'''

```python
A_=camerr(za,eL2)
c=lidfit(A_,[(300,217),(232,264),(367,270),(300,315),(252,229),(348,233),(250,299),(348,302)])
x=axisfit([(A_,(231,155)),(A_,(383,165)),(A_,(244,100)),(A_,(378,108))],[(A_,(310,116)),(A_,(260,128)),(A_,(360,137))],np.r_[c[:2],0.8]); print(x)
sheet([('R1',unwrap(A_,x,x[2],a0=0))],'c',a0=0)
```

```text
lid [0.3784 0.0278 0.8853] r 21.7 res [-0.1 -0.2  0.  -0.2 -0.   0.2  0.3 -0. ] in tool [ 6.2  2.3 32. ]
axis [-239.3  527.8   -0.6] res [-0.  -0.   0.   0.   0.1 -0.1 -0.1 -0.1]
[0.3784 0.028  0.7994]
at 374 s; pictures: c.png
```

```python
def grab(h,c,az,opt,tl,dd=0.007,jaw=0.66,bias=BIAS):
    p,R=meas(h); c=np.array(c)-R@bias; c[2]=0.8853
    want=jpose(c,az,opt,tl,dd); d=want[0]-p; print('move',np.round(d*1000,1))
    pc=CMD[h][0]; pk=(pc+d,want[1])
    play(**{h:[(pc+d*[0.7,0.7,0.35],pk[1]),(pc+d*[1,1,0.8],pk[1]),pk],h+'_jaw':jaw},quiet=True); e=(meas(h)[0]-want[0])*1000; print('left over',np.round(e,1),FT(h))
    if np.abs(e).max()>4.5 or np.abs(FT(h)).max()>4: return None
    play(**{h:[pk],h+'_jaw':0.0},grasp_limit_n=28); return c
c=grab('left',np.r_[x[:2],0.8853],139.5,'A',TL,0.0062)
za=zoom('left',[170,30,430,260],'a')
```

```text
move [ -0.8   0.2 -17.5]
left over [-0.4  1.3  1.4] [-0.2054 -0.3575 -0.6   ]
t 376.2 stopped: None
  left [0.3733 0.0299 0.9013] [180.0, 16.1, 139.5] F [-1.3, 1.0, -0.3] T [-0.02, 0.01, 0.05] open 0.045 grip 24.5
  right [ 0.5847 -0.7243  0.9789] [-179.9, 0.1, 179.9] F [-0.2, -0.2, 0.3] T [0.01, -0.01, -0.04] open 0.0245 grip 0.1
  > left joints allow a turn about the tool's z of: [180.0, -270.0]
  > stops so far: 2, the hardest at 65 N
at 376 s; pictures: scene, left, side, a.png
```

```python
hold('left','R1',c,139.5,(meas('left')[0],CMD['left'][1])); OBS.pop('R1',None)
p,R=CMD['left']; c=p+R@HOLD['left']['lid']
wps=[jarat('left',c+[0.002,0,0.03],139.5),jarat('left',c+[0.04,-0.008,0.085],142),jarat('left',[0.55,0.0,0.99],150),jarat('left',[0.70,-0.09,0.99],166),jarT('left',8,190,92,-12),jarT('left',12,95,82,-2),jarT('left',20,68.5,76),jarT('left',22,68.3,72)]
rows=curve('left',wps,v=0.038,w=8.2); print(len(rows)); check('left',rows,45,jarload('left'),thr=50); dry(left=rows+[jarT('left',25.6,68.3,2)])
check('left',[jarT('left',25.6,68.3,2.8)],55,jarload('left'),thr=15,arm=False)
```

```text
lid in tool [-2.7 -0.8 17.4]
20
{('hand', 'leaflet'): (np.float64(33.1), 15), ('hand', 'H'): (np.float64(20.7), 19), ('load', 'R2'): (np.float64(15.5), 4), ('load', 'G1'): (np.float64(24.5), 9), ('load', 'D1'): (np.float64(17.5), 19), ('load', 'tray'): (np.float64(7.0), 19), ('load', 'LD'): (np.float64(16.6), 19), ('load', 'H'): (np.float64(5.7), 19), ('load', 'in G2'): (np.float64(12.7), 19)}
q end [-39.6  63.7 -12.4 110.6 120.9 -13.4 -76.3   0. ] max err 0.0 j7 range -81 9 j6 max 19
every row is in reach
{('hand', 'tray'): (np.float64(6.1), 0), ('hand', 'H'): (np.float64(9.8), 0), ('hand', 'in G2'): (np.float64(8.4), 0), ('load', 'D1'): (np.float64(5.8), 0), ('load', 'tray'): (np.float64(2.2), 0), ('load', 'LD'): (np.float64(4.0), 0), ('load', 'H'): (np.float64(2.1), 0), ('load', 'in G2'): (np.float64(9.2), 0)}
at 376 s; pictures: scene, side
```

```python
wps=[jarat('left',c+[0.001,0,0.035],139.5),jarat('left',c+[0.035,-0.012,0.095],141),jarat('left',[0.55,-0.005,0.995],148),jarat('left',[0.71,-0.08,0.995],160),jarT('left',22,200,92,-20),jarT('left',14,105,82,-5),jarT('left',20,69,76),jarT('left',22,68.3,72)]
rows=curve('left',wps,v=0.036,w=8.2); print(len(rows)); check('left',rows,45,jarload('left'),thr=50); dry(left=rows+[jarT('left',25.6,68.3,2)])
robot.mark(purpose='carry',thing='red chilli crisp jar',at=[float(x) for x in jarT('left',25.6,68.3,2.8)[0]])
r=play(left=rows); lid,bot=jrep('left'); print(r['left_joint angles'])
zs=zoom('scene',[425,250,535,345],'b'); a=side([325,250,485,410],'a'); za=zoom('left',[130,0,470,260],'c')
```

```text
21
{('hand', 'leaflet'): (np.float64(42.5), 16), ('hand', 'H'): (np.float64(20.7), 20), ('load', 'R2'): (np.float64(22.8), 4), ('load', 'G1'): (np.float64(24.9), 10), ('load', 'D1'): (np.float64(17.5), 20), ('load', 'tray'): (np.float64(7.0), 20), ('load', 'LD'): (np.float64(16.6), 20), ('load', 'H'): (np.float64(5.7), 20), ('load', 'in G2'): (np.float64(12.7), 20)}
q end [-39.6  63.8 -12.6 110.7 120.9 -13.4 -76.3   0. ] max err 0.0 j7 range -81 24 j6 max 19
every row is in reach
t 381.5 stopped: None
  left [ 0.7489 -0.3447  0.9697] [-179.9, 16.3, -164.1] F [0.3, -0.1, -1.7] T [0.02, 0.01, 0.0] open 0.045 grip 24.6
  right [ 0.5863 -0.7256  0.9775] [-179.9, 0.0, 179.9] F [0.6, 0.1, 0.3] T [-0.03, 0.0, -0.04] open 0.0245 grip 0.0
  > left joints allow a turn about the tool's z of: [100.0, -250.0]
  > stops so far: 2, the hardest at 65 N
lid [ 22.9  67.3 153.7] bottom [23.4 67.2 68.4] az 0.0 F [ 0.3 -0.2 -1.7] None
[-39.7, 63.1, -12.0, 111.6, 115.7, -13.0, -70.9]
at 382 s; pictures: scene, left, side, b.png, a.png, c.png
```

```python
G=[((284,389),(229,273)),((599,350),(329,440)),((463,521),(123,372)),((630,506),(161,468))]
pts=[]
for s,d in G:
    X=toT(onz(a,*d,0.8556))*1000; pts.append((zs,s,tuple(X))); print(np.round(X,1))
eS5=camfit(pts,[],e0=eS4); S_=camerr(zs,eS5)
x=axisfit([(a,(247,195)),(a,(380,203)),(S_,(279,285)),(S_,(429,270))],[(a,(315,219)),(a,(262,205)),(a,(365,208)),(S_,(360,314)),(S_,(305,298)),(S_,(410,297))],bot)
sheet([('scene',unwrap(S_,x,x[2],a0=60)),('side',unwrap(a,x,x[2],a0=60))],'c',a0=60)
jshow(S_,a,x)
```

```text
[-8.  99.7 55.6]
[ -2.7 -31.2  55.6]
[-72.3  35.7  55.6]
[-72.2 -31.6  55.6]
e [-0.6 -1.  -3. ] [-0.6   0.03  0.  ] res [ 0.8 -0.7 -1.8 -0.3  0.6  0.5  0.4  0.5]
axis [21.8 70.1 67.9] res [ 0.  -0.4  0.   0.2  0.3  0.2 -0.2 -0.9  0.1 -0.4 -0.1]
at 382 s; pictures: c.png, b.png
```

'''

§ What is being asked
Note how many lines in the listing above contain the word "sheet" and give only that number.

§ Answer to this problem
2